As for Mansueto, he comes to the Fire after serving as the executive chairman of Morningstar, a Chicago based investment research firm. He served as the firm’s CEO until stepping down in 2016. He also owns also owns Inc and Fast Company magazines and is on the board of the Art Institute of Chicago and Northwestern Memorial Hospital.

“I joined Andrew as a partner because he developed a tremendous platform for continued soccer growth across Chicago and beyond,” Mansueto said in a team issued press release. “He and the entire organization have worked tirelessly to dramatically increase the profile of the Chicago Fire Soccer Club, MLS and the game overall and have left a wonderful legacy for our city. The timing of this transaction couldn’t be better as we return the world’s game to the city I love. Andrew and his family will always be part of the Fire family that he cares so very much about.”


  1. I was stationed in Great Lakes, IL for a few years with my family. We would make the trip to Bridgeview to watch my Dynamo take down without disappointment the Fire. The drive was far, and having to pay toll road fees limited how much we were willing to pay to watch the Fire loose. There was was nothing around for post-game hangout. With transit system in Chicago, people as far as Waukegan will be willing to come to the games. Soccer specific stadium is the plan but not in some remote suburb.

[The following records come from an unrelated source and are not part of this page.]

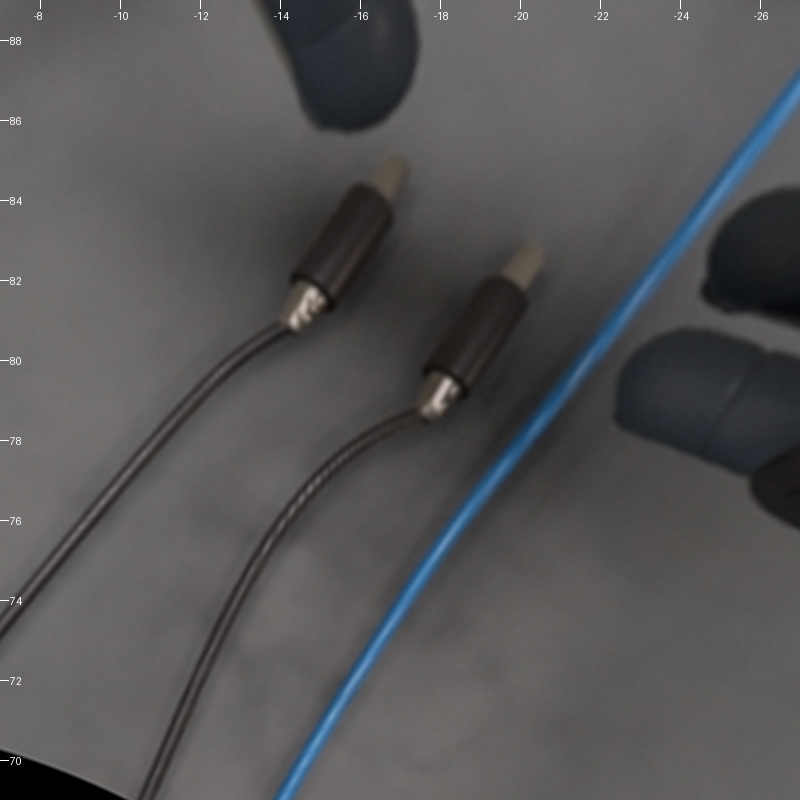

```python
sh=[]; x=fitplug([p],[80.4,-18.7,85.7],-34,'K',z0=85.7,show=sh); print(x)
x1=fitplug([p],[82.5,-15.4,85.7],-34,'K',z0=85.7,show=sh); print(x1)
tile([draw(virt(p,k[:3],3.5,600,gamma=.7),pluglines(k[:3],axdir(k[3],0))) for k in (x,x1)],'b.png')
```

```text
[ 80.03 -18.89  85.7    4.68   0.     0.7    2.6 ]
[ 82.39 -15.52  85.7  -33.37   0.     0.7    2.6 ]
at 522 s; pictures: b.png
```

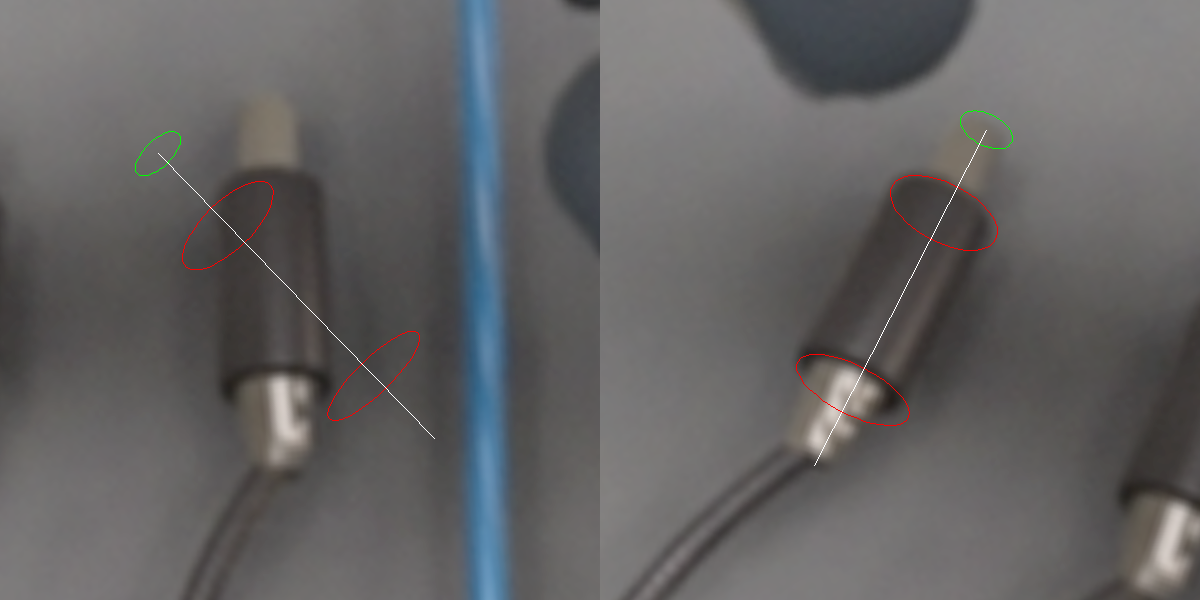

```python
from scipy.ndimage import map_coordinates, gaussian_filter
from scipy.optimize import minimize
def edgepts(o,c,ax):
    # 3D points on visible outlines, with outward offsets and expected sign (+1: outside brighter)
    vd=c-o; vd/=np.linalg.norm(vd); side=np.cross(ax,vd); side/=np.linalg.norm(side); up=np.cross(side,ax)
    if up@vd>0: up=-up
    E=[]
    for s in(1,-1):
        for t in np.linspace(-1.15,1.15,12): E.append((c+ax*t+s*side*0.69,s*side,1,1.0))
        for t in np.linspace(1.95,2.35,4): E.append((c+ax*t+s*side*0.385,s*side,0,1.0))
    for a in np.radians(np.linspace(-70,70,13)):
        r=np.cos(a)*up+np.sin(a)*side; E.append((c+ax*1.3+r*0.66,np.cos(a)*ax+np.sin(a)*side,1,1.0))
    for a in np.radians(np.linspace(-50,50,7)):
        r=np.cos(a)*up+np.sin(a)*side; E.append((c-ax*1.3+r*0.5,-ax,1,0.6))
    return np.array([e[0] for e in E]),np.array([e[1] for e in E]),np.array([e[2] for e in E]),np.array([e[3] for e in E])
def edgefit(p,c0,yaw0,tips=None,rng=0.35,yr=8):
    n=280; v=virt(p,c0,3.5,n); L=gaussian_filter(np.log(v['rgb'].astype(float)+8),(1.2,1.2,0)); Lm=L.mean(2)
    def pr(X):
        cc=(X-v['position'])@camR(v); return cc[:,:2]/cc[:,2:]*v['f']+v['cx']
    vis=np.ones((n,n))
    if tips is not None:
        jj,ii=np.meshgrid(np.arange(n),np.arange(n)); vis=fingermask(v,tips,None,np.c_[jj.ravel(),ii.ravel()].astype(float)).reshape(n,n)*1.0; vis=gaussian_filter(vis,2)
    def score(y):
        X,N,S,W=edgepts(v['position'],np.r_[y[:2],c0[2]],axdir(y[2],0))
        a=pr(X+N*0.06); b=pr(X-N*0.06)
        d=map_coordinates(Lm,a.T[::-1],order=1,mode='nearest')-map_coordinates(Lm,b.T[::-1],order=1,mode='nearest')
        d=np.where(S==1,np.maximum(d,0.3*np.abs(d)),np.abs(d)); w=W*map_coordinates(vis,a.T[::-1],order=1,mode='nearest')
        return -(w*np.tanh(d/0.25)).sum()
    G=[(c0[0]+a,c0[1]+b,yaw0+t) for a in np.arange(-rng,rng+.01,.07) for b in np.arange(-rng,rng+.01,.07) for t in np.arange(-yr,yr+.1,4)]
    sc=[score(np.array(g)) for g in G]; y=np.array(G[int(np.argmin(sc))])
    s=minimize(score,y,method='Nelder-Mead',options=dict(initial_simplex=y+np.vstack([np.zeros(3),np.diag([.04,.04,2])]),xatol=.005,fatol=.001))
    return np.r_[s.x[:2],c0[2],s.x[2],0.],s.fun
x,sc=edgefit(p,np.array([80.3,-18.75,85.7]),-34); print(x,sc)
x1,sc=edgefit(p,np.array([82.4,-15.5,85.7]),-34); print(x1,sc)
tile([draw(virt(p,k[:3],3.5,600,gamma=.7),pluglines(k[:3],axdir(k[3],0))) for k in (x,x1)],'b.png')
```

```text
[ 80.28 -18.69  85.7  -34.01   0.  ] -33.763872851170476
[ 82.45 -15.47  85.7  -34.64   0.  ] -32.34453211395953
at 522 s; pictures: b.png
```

  2. Can someone explain to me please just what the hell happened here. Chicago Fire built a soccer specific stadium, and now only a few years later are abandoning their soccer specific stadium (which is what every single MLS team needs if the league wants to be making moves to be more legit), paying 65 million to do so, and now sharing with a football stadium?

    Honestly looking for explanation as to why build a stadium just to leave it. My head is in a blender but perhaps someone can break it down for me.

  3. My questions are what valuation did they use?
    And how many show up now that they are in a 60k stadium right in Chicago?

    Because nothing screams “it is easier to have a first year than it is to sustain” more than the Chicago failure. ( I am not insulting the fans, you are the bright spot of soccer in this country )

  4. I don’t know anything about Joe, and investment guys always scare me a little when it comes to buying the team for the right reasons, but these words from Mansueto seem pretty positive and hopefully he’ll get Chicago pointed in the right direction again.